A third of trials involving breast cancer treatments have evidence of spin or bias in their reporting, raising questions over the benefits of treatments, according to a new review.

Canadian oncologists found 33% of breast cancer clinical trial papers were reported as having positive results despite not showing a statistically significant difference in the primary end point.

In their findings, published in the journal Annals of Oncology this week, they also found two-thirds of studies showed bias by under-reporting the toxic effects of treatment.

The findings come from a review of 164 randomised controlled Phase III trials of breast cancer treatments by researchers at the Princess Margaret Cancer Centre, Toronto, and the University of Toronto, Canada.

Positive results were often inferred from secondary endpoints, and the lack of any benefit on primary endpoint was not mentioned in the abstracts of more than one in four of these trials .

The authors concluded: ‘These reports were biased and used spin in an attempt to conceal that bias.’

‘A possible explanation for this could be that the investigators, sponsors or both, prefer to focus on the efficacy of the experimental treatment and downplay toxicity to make the results look more attractive.’
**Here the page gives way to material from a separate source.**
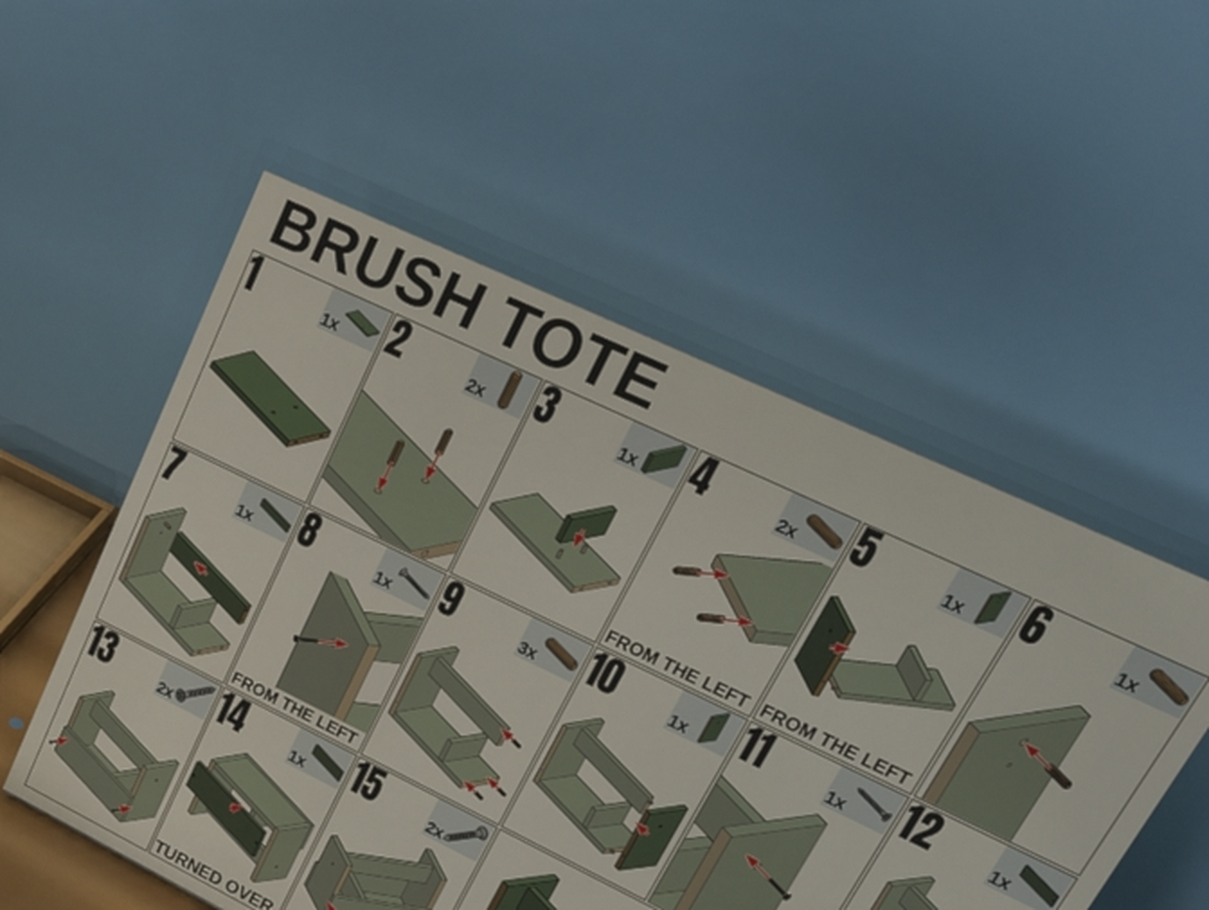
The analysis also found suggestions that in some trials researchers had been shifting the goalposts and changing the primary endpoint mid-trial to emphasise more positive results.

‘Among these trials, there was a trend towards change of the primary endpoint being associated with positive results, suggesting that it may be a strategy to make a negative trial appear positive,’ the authors added.

Study researcher Professor Ian Tannock, medical oncologist and senior scientist in the Division of Medical Oncology and Hematology at the Princess Margaret Cancer Centre, said there was a need for study authors, journals and clinicians who review the articles for journals to be more rigorous in encouraging unbiased reporting of trial results and in enforcing guidelines.

Professor Tannock said: ‘Better and more accurate reporting is urgently needed. Journal editors and reviewers, who give their expertise on the topic, are very important in ensuring this happens.’

‘However, readers also need to critically appraise reports in order to detect potential bias. We believe guidelines are necessary to improve the reporting of both efficacy and toxicity.’

Dr Malcolm Kendrick, a GP in Macclesfield, said the study showed a ‘systemic problem’ in the reporting of clinical studies.

He said: ‘There’s a huge issue. There’s a real need now for pharmaceutical companies and other researchers to honestly report their drug adverse effects and not try to hide them, because otherwise who knows what kind of effects they are having in the real world in real patients?’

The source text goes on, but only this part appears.